Беклемешев вышел на дорогу. Илья Викторович стоял не двигаясь, внимательно наблюдая за незваным гостем. Он, несомненно, оценил и черную «Волгу», и консервативно-строгие костюмы, понял, что эти двое приехали не чайку с ним попить, и по виду — типичные «менты».

— Здравствуйте, Илья Викторович, — поздоровался майор.

— Здрасьте, — ответил тот с вызовом.

— Я из Службы безопасности. Майор Беклемешев.

Он намеренно не сказал «ФСБ», понимая, что подобное «представление» только отпугнет собеседника. У них в семье, судя по рассказам соседей, и так не все в порядке.

— Да уж вижу, что не из библиотеки.

— Тут вот какое дело, Илья Викторович, — Беклемешев оглянулся на «козлистов», на мамаш и предложил: — У меня к вам очень важный разговор, может быть, мы поднимемся к вам? Неловко при народе.

— Неловко знаешь что? — оскалился желто-коричневыми зубами Илья Викторович. — Трахаться на потолке, вот что. Одеяло спадывает. Говори, что нужно, да я пойду. С работы, чай, не с гулянки.

— Дело касается вашего сына.

— Петьки? Он погиб.

Казалось, нервы Ильи Викторовича сейчас прорежут задубевшую кожу и вылезут наружу. Натянутые, звенящие, как гитарные струны.

— Тогда зачем вы спросили? — прищурился Беклемешев. — Илья Викторович, ваши соседи уже сказали мне, что Петр Ильич жив. Не нужно врать. Мы вовсе не собираемся причинять ему зла.

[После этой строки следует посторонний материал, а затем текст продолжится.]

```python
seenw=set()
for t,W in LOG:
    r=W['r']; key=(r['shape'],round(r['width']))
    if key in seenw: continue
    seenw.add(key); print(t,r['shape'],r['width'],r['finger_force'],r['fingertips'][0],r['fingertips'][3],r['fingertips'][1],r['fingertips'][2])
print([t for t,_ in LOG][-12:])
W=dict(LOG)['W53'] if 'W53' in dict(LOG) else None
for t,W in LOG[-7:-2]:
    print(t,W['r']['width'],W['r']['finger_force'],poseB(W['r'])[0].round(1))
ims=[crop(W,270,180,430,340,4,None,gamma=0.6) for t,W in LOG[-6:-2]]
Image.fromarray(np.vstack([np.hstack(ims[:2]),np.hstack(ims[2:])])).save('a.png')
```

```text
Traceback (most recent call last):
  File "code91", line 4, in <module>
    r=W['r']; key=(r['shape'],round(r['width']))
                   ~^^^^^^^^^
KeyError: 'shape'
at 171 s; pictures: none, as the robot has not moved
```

— Вы не собираетесь, — едко заметил тот. — Вон, приятель Петькин, как вернулся, помыться еще не успел, а его ваши дружки уже цоп за воротник — и на нары!

— Наши? — удивился Беклемешев.

— Ваши — не ваши, откуда мне знать. В штатском.

— Как фамилия дружка?

— Зачем вам?

— Выяснить насчет приятеля.

— Ну, Олейников. Генка. Одноклассник Петькин. И что?

— Боря, — повернулся к Сергееву Беклемешев, — позвони в управление, пусть быстренько поднимут данные на Олейникова Геннадия... Отчество его как? — спросил у Ильи Викторовича.

— Ну, Борисыч.

— На Олейникова Геннадия Борисовича. А заодно выясни все об их отделении. Кто сейчас где, фамилию командира, звание. Ну и так далее. Не мне тебя учить.

— Понял. Сделаем. — Тот нырнул в салон «Волги», снял телефонную трубку.

— Но я хотел бы с вами поговорить не о Петре. Точнее, не только о нем, но и о Дмитрии.

— Ты только Митьку не трожь, — подступив ближе, вдруг ядовито зашептал Илья Викторович. — Я за Митьку голову кому хошь откручу. Он у нас единственный в люди выбился. Армию отслужил как надо. Работа хорошая. Девушка. Свадьбу собрались справлять. Все как у людей. Не то что этот Петька, шалопут. Так что ты Митьку не погань мне. Он ничего такого сделать не мог. Врут все, сволочи.

— А я разве утверждаю, что Дмитрий в чем-то виноват? — серьезно спросил Беклемешев.

Илья Викторович оторопел, заморгал растерянно.

— Чего же приехал тогда?

— Ваш Дмитрий, — а теперь я уверен, что и Петр тоже, — попали в беду. Вы, и только вы, сейчас можете им помочь.

— Что случилось?

— Может быть, все-таки поднимемся к вам?

— Илья, — донеслось от доминошного стола, — нужна помощь?

Одутловатый, соломенноволосый и молодой смотрели на Беклемешева, и в глазах их можно было прочесть что угодно, кроме большой братской любви.

— Нет, нормально, — махнул рукой Илья Викторович и кивнул: — Ну, пойдем, раз так.